I settori di punta dell’economia israeliana
I settori dell’economia israeliana che sono cresciuti di più negli ultimi anni grazie alla spinta propulsiva delle startup sono stati il fintech, l’automotive, il lifescience e il cybertech. Il primo è la punta di diamante dell’economia di Tel Aviv. Proprio nella capitale economica di Israele, infatti, Citi e Barclays hanno attivato acceleratori di startup concentrati in particolare sul settore fintech e la stessa banca americana vi ha aperto poi anche un innovation lab, al cui interno lavorano circa 200 ricercatori che si occupano di tutte le principali sfide tecnologiche che coinvolgono il sistema bancario e finanziario, a partire dal tema dell’intelligenza artificiale. Il valore delle transazioni nel mercato fintech è stato pari a 8,9 miliardi di dollari nel 2017 e si prevede un tasso di crescita annuale del 16,1%, con un importo totale di 16,2 miliardi entro il 2021.

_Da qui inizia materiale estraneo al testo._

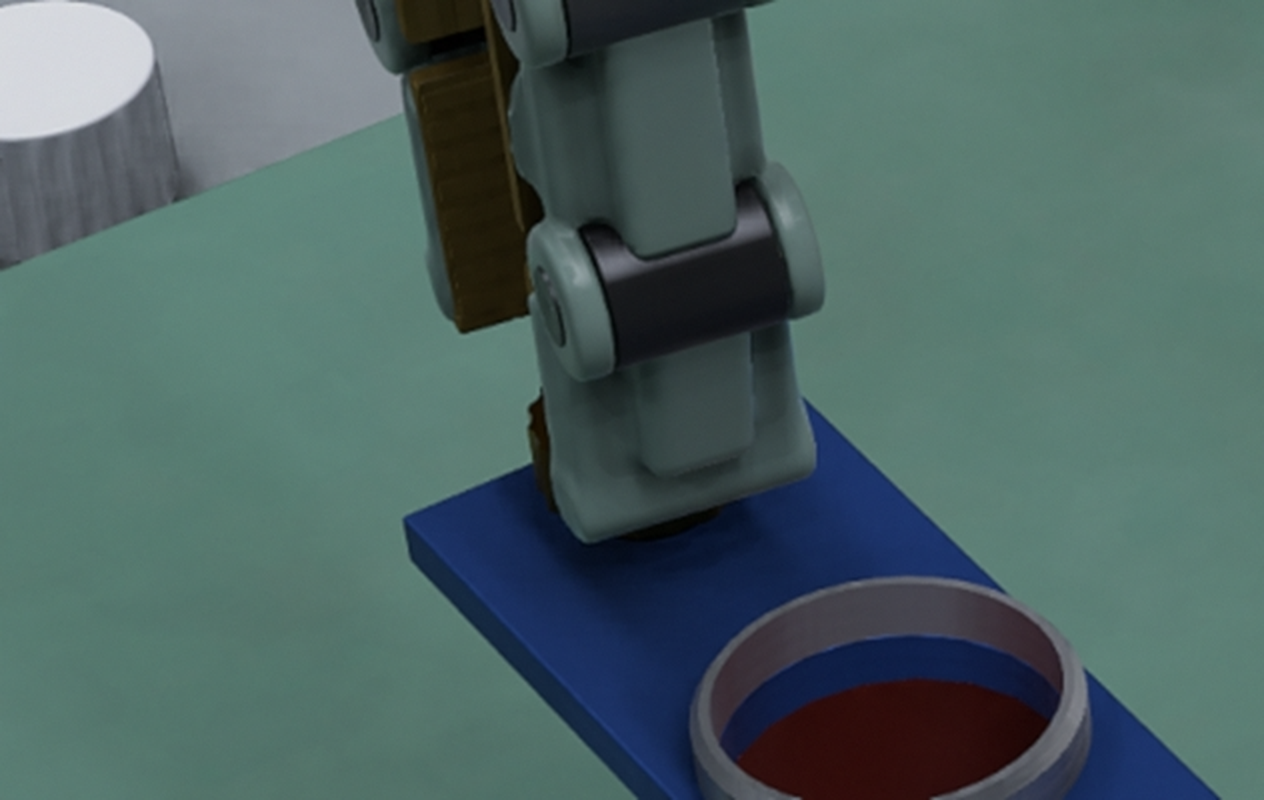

La crescita del settore dell’automotive è quella che stupisce di più, dato che in Israele non è presente alcuna casa automobilistica nazionale. I più grandi produttori mondiali di auto sono stati attratti nella nazione ebraica per la presenza di molte startup attive nell’ambito della riduzione della dipendenza dai combustibili fossili, dell’interconnettività (relativa alla comunicazione tra automobili e dispositivi esterni) e della guida intelligente. Il settore del lifescience è in forte sviluppo da almeno un decennio e non sembra destinato a fermarsi: nel 2017 sono stati raccolti 1,2 miliardi di dollari, con una crescita del 40% sull’anno precedente e del 400% rispetto a 10 anni prima. Vengono impiegate in questo ambito oltre 85 mila persone (il 2% della forza lavoro), che lavorano in più di 1350 aziende, fortemente sostenute dalle università e dai fondi governativi.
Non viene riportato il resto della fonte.